Реальностью стал «западноцентричный» образ мышления элит, веривших в незыблемость прежних правил игры и не допускавших мысли о том, что их «партнёры» могут «так кинуть». Пока рабочим и крестьянам предлагали лозунги, стратеги рассчитывали заработать, пока есть возможность.

Иллюзия диверсификации: статистика против реальности

Официальная риторика последних лет уверенно говорит о преодолении сырьевой модели. Действительно, есть цифры, которые выглядят обнадёживающе: доля нефтегазовых доходов в федеральном бюджете, по заявлению главы ФНС, сократилась с 50% в 2018 году до 30% в 2025-м.

Ненефтегазовые доходы демонстрируют рост, частично компенсируя падение выручки от углеводородов. Министр промышленности и торговли рапортует о росте несырьевого неэнергетического экспорта (ННЭ), который за девять месяцев 2025 года достиг $111.4 млрд.

Однако за этими цифрами скрывается тревожная реальность, которую эксперты фиксируют уже много лет. Прежде всего, диверсификация бюджета — во многом результат не столько роста перерабатывающих отраслей, сколько падения цен на нефть и газа, а также повышения налоговой нагрузки на несырьевой сектор (например, рост налога на прибыль до 25% и введение НДС для УСН).

Иными словами, бюджет меньше стал опираться на нефть потому, что цены на нее упали, следовательно, и дохода в бюджет стало меньше.

С экспортом ситуация ещё показательнее. Несмотря на весь рост ННЭ, доля топливно-энергетических товаров в общем экспорте России по-прежнему превышает 56%. Российская экономика остаётся «ресурсно-ориентированной», и основные валютные поступления по-прежнему обеспечиваются сырьём.

Качество самого несырьевого экспорта вызывает ещё больше вопросов. Анализ структуры экспорта обрабатывающей промышленности показывает, что доля высокотехнологичных и средневысокотехнологичных товаров за последние восемь лет практически не изменилась, колеблясь в диапазоне 27–36%.

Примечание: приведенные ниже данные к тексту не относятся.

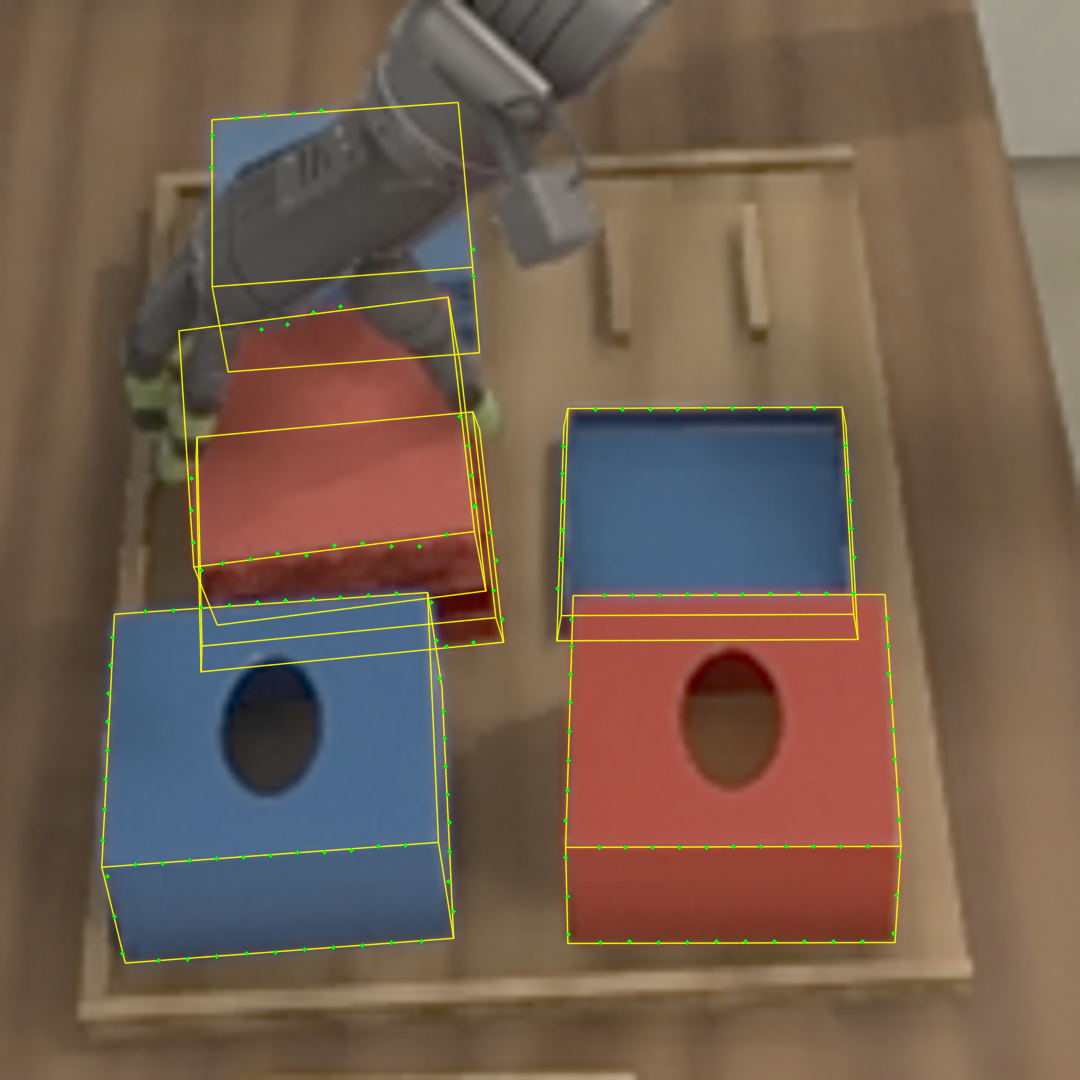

Для сравнения, аналогичный показатель в Турции составляет около 40%, а в Иране — 50%. Более 60% российского экспорта обрабатывающей промышленности по-прежнему приходится на продукцию низко- и среднетехнологичных низкого уровня отраслей. Это означает, что страна экспортирует в основном полуфабрикаты, металлы, удобрения, но не сложные готовые изделия с высокой добавленной стоимостью.

Политический тупик как главный экономический риск

Таким образом, страна подошла к 2025 году с фундаментальным противоречием. С одной стороны, есть осознание неизбежности конца нефтегазовой сверхприбыли и красивые цели по наращиванию несырьевого экспорта на 70% к 2030 году. Для этого создана целая экосистема господдержки: национальный проект, Российский экспортный центр, цифровая платформа «Мой экспорт».

С другой стороны — утраченное десятилетие после 2014 года, в течение которого так и не была создана новая индустриальная база. Драйвером сегодняшнего скромного роста обрабатывающей промышленности является не частная инициатива, а прежде всего «бюджетный импульс», то есть госзаказ и оборонные расходы.

Политические риски этой ситуации колоссальны. Во-первых, это риск социальной стабильности. Бюджет, лишающийся нефтегазовой подушки, но обременённый растущими социальными и оборонными обязательствами, уже сводится с дефицитом, который в 2025 году может достичь 2.6% ВВП.

Во-вторых, это риск инвестиционного и технологического отставания. Ключевые высокотехнологичные отрасли, согласно экспертным оценкам, требуют жёсткого государственного регулирования и масштабных инвестиций в инновации. Однако в условиях бюджетного дефицита и «мобилизационной» экономики ресурсы для такого рывка крайне ограничены.

В-третьих, это риск геоэкономической уязвимости. Зависимость от котировок Argus, транзитных маршрутов и технологий «недружественных» стран никуда не делась, а лишь сменила форму.

Прошлое десятилетие доказало, что время — самый невосполнимый ресурс. Его потратили не на создание «новой экономики», а на латание старой и адаптацию к меняющимся внешним условиям в режиме ручного управления.

Теперь, когда прогноз Минфина рисует неизбежное будущее, страна оказывается перед выбором: наконец начать болезненную, но настоящую структурную перестройку или продолжить двигаться по инерции, надеясь, что кризис старых месторождений как-нибудь рассосётся сам собой.

Пока же начальство спорит о методиках расчёта налогов для нефти, которая завтра может стать не нужна никому, реальный шанс «переломить ход истории» уходит вместе с последними баррелями с истощающихся месторождений.